Analytical properties of the quark propagator from truncated Dyson-Schwinger equation in complex Euclidean space

In view of the mass spectrum of heavy mesons in vacuum the analytical properties of the solutions of the truncated Dyson-Schwinger equatio for the quark propagator within the rainbow approximation are analysed in some detail. In Euclidean space, the quark propagator is not an analytical function possessing, in general, an infinite number of singularities (poles) which hamper to solve the Bethe-Salpeter equation. However, for light mesons (with masses M_{q\bar q} <= 1 GeV) all singularities are located outside the region within which the Bethe-Salpeter equation is defined. With an increase of the considered meson masses this region enlarges and already at masses >= 1 GeV, the poles of propagators of u,d and s quarks fall within the integration domain of the Bethe-Salpeter equation.

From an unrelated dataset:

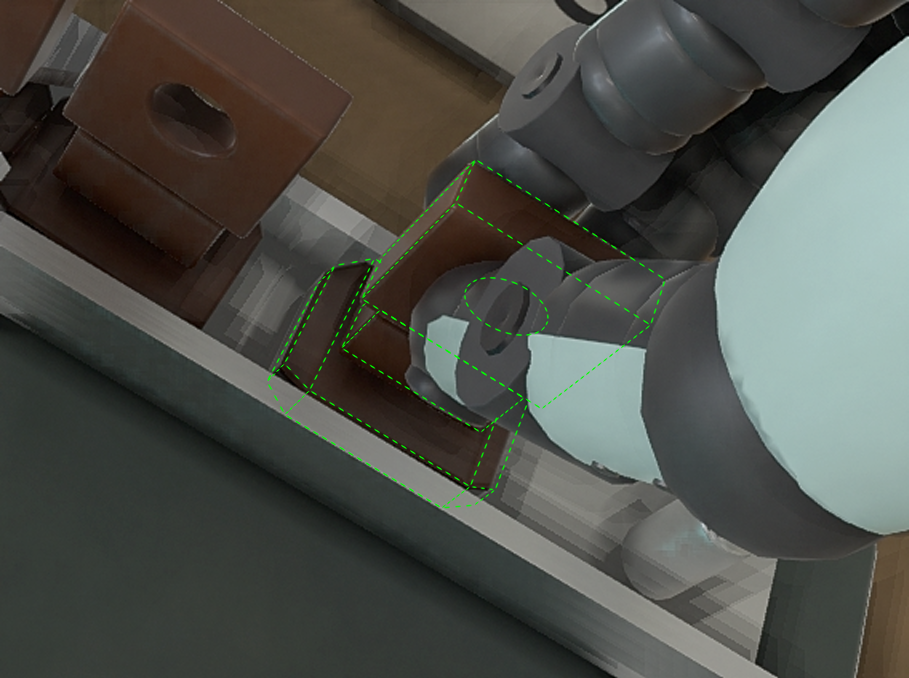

Nevertheless, it is established that for meson masses up to M_{q\bar q}~=3 GeV only the first, mutually complex conjugated, poles contribute to the solution. We argue that, by knowing the position of the poles and their residues, a reliable parametrisation of the quark propagators can be found and used in numerical procedures of solving the Bethe-Salpeter equation. Our analysis is directly related to the future physics programme at FAIR with respect to open charm degrees of freedom.